Blatchford or Chesterton? You Choose

It is common knowledge in our secular culture that the Catholic Church is "anti-choice" and that the only hope for a truly liberated future is to trust to the forces of scientism, birth control, and rational materialism to crush the Dark Age superstition of a Church that shackles the minds and souls of free people everywhere.  But an average Millennial American, climbing into Mr. Peabody's Wayback Machine and setting the dial for 1903 London, might be in for a few surprises if he peeked in on one of the grand-daddies of this sort of secular utopian thinking, Robert Blatchford.  To do so would provide many people with a startling revelation of how just how far worshippers of Progress have regressed in their arguments and just how little Catholic truth has altered as it points out the obvious.

Blatchford was a man deeply concerned about the oppression of the poor, who allied himself with Progressive thought.  He was a man full of the scientific future who had little patience with Christian mumbo-jumbo.  He felt it essential to get past unscientific dogmas like human sin and look to scientifically quantifiable factors as heredity and environment for social change.  In his newspaper, The Clarion, he wrote, "Before we can propagate our religion of Determinism and Humanism, we must first clear the ground of Free Will [and] of Sin against God..."

Here our time traveler murmurs approvingly, "So far, so good.  Here is a man unshackled from the religious dogmas of the past.  A free thinking man of the future."

But now enters into the fray a Christian named G.K. Chesterton who dares to label Blatchford's opinion "heresy".  It is all very well, Chesterton observed, to say we are purely the products of heredity and environment and that free will is an illusion.  But why then go about railing against social failure and saying (as Blatchford and millions of progressive thinkers rightly said) that "man can be unjust and cruel and base and mean towards his fellow man, and he often is.  He can sin against his fellow man, and he often does." If, as Blatchford maintained, the Christian belief in sin is ridiculous, so was Blatchford's belief that a cruel sweat shop owner can blamed for his actions.  For to blame the sweat shop owner assumes he has free will and could do otherwise if he chose.

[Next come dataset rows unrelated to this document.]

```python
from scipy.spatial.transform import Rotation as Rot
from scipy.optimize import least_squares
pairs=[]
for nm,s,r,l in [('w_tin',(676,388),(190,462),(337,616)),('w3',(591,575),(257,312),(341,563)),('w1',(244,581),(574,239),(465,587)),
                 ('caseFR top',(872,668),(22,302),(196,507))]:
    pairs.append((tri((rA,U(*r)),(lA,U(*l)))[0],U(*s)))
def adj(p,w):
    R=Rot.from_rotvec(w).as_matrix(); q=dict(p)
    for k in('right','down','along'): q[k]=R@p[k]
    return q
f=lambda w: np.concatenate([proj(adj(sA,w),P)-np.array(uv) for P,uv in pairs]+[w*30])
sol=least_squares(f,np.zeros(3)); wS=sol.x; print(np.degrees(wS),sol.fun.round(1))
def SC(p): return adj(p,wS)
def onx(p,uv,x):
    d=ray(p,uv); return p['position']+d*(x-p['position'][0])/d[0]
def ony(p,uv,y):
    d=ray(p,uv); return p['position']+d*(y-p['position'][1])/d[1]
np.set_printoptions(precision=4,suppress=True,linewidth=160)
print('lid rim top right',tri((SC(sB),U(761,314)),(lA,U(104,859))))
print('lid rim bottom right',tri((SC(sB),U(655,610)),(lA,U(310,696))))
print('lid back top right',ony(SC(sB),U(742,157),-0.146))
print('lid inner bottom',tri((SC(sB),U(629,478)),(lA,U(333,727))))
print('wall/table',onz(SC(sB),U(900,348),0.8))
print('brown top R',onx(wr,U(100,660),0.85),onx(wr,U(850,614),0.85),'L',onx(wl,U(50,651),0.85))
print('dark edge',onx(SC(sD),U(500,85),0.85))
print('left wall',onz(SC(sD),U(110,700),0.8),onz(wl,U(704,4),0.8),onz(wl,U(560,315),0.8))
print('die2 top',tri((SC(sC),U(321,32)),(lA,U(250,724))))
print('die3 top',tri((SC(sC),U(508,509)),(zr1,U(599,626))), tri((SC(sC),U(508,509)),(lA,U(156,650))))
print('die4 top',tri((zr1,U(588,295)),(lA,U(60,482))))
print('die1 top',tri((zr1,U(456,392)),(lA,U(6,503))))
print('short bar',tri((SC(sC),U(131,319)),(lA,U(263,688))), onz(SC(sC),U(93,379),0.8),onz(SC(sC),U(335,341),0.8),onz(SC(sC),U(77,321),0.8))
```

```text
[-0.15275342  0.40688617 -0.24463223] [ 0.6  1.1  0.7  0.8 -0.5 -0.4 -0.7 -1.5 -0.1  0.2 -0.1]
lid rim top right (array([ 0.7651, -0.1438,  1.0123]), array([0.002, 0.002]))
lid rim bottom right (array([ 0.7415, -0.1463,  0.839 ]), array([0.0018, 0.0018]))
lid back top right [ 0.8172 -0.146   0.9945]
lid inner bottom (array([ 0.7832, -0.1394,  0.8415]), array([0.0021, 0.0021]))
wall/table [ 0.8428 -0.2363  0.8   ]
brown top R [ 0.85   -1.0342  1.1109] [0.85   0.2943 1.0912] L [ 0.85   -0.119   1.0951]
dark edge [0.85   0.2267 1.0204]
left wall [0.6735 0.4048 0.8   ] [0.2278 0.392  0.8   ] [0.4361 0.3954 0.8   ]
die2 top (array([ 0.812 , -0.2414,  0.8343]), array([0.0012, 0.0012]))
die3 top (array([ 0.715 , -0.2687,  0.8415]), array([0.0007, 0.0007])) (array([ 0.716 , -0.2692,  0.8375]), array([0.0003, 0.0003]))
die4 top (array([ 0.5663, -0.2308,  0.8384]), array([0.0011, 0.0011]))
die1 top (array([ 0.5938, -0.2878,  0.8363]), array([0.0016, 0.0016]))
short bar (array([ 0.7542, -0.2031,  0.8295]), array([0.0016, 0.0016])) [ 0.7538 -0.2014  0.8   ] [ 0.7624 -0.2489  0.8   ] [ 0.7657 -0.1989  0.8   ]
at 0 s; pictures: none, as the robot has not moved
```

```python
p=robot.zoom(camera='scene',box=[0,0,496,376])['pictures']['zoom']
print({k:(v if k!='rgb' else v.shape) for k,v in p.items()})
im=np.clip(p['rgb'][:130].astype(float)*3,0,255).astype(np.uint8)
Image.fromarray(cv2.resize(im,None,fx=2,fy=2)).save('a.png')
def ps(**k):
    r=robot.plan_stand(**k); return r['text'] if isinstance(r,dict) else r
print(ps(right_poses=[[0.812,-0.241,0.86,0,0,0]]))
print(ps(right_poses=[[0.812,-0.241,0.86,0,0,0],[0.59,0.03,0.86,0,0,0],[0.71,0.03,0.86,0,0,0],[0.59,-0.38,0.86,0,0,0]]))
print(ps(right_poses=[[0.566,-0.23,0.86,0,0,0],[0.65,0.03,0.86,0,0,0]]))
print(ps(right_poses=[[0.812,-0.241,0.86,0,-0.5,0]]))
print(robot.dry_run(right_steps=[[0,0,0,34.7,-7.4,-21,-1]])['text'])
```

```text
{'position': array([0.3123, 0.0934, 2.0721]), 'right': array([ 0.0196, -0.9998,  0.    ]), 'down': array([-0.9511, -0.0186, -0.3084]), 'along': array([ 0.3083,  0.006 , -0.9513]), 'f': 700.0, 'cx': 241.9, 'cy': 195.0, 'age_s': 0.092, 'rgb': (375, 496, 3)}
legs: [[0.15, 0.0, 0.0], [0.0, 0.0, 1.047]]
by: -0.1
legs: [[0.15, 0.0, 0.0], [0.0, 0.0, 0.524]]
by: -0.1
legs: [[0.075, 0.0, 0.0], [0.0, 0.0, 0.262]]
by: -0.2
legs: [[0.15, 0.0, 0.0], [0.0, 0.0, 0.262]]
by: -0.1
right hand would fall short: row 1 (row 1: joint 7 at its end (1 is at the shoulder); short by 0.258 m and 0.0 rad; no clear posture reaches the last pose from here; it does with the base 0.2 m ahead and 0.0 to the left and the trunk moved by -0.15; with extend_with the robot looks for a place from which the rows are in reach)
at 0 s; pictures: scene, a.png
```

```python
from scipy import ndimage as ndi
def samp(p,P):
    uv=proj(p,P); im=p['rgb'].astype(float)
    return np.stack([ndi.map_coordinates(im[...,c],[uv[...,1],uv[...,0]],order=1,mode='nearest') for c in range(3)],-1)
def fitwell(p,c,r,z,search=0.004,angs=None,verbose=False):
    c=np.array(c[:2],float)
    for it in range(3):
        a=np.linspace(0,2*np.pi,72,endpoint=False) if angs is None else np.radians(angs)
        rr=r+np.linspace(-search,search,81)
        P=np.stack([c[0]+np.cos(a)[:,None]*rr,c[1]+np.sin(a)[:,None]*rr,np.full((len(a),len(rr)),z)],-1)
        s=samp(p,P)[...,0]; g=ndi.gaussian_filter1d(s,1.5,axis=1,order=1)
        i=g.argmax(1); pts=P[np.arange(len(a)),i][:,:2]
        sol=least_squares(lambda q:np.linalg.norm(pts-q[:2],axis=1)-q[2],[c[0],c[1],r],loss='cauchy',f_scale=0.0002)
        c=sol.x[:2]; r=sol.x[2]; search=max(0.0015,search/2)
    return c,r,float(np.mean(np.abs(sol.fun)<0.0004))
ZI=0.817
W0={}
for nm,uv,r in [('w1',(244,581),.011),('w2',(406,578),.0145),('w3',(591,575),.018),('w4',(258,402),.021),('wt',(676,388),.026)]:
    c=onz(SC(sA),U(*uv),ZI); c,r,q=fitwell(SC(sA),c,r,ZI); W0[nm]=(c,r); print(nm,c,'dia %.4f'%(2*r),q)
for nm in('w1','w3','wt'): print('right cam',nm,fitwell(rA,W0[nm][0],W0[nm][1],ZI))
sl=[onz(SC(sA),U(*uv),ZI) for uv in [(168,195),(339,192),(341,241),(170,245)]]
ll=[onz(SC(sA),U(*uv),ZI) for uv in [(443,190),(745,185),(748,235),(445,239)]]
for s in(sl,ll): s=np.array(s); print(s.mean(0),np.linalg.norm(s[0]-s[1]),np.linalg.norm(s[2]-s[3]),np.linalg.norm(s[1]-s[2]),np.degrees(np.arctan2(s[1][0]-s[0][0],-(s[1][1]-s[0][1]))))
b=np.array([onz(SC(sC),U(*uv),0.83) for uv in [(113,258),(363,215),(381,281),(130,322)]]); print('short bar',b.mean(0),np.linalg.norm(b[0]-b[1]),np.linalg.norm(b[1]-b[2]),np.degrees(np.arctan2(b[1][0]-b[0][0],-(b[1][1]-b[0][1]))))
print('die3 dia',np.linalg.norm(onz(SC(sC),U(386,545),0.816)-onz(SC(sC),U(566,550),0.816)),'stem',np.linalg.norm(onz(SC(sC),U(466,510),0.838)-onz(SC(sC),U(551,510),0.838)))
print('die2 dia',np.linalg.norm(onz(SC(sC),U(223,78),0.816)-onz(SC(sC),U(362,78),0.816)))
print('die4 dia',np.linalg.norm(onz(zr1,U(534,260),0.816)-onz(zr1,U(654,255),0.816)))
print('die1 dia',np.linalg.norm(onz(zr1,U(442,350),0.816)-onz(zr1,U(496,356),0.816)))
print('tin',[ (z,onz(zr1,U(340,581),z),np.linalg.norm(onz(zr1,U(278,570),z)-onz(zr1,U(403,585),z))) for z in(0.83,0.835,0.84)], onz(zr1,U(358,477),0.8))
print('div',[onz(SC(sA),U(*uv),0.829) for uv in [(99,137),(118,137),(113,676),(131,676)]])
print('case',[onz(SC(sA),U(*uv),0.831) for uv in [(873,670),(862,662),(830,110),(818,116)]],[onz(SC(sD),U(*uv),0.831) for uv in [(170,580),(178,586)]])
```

Blatchford attempted to skirt this problem by saying he had misspoken. People, he maintained, actually do bad things as the results of environment and heredity and so cannot be "blamed" any more than sharks can be blamed for eating swimmers.  But they can still be resisted as we would resist a shark.  Likewise, said Blatchford, he could scold his clerk for educational purposes without blaming him for his actions.

Chesterton wrote back:

What is the use in this real and living world of people who will do nothing against public nuisances but knock them down or lock them up?  What is the use of saying that society is a garden and the wicked are weeds?  You cannot grub up selfish brothers with a spade.  You cannot go about with a rake weeding out hypochondriac old gentlemen.  You cannot scatter Keating's powder and find the ground strewn with the corpses of interfering aunts.  These are the real problems of society, and if they are to be resisted, they must be blamed.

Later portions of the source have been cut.